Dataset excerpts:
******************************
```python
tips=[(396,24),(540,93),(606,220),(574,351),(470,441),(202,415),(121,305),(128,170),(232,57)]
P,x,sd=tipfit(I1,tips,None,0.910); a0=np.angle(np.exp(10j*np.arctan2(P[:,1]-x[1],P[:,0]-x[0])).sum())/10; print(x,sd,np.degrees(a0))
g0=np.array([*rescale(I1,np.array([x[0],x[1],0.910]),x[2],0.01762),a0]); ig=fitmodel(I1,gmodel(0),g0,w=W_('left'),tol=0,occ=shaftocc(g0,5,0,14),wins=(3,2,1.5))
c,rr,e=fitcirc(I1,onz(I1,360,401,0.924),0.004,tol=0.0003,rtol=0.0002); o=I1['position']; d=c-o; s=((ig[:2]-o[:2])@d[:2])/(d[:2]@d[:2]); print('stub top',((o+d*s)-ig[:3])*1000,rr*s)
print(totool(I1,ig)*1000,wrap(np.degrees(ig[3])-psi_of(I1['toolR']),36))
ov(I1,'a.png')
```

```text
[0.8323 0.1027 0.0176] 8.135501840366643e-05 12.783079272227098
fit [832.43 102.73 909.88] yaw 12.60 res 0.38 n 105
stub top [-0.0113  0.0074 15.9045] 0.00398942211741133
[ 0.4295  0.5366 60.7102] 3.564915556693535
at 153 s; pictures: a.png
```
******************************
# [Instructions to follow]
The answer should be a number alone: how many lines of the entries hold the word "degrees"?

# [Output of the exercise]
2